A Mariner's Splice is a long splice in a cable-laid rope. Proceed as in a long splice, when, instead of sticking the strands, they in turn are long-spliced; get it on a stretch with luffs, and trim off the ends. This splice is not very often used, for it can be done only with old soft hawsers, which should rather be shroud-knotted, the ends marled down and served over.

Splicing a Hawser, Work a long splice, as with a plain-laid rope, but, instead of knotting the strands, unlay them, marry them together, and tuck them in under the strand that you would reeve them through if you had knotted them in the usual manner; under this first strand of the hawser put all three parts of the strand; under the next, two only; then one, and, lastly, back this one.

To Splice a Small Rope to a Chain, Fig. 123, Plate 18. Unlay the end and reeve two of the strands through the end link; unlay the third strand (3) some distance back, following it up as in a long splice with one of the other strands (2); half-knot and stick as in a splice; the remaining end. (1), one of the two rove through the link, is stuck where it is, near the link, as in an eye-splice. This is a very neat and strong splice, and is used for tailing rope to chain topsail sheets; for the standing part of a fall where neatness is required, &c.

A Ropemaker's Eye is used for forming the collars of stays. A four-stranded stay is unlaid, two strands each way; then each half is doubled back, and laid up with its own part. At the fork, four strands are worked in as in splicing, tapering off by thinning the strands each time they are stuck. The eyes and fork are then wormed and served over. If, instead of laying back both strands to the crotch, but one is so treated, while the other is opened out and used for worming, then each lay will be three-stranded, and look much neater.

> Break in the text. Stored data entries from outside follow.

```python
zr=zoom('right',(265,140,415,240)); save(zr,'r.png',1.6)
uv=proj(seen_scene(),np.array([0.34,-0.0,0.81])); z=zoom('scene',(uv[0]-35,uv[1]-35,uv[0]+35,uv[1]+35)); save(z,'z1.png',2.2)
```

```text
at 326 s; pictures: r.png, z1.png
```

If the rope is three-stranded, the eye may be formed in the same way. Unlay the rope, say seven times its own circumference, marl two strands together, tar, parcel and form the eye, putting in a thimble or not, as required; unlay the third strand, following it up by one of the strands that formed the eye, to a distance of about eighteen inches; cross the ends and stick, as in a long splice. The other strand that formed the eye is divided into three equal parts, a portion of each is put in the lays of the rope for worming, and the remainder is tapered, marled down and served over with spun-yarn. This, too, may be termed a ropemaker's eye. It is strong enough to break the rope.

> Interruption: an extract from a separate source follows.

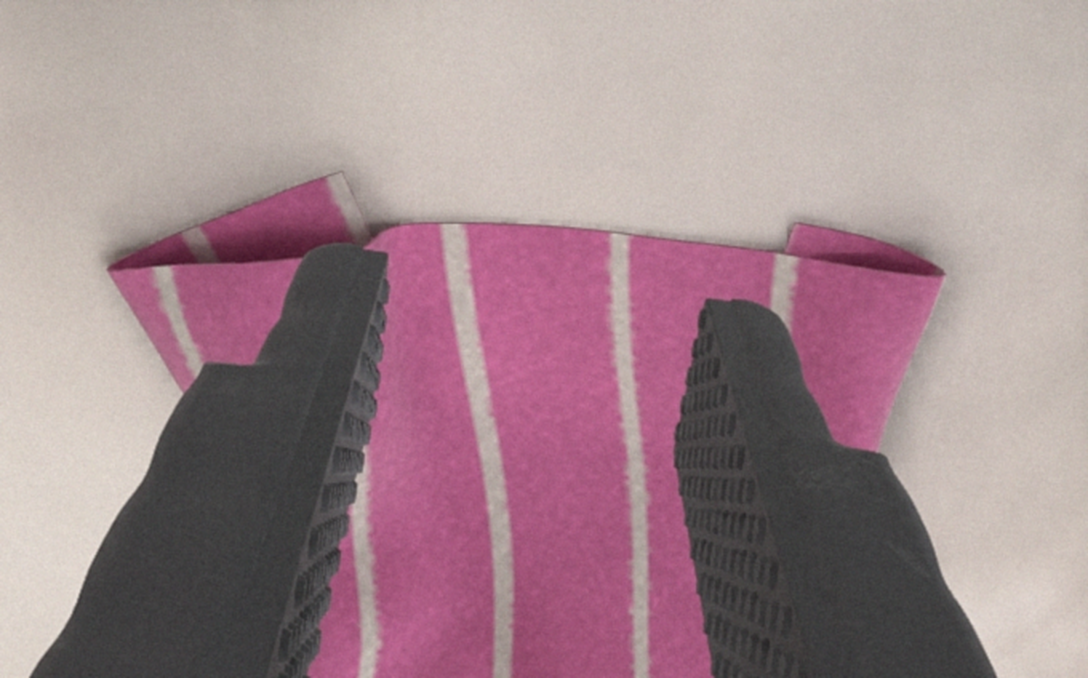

A Flemish Eye, Fig. 125, Plate 19. Take the end of a rope, and unlay one strand (7), Fig. 124, to a certain distance, and form the eye, Fig. 125, by placing the two strands (8) along the standing part of the rope, filling up the intervals (marked by the shade) with strand (7),

Plate 19, Fig 124-131.

till it returns and lies under the eye with the strands (8). The ends are scraped down, tapered, marled, and served over with spun-yarn.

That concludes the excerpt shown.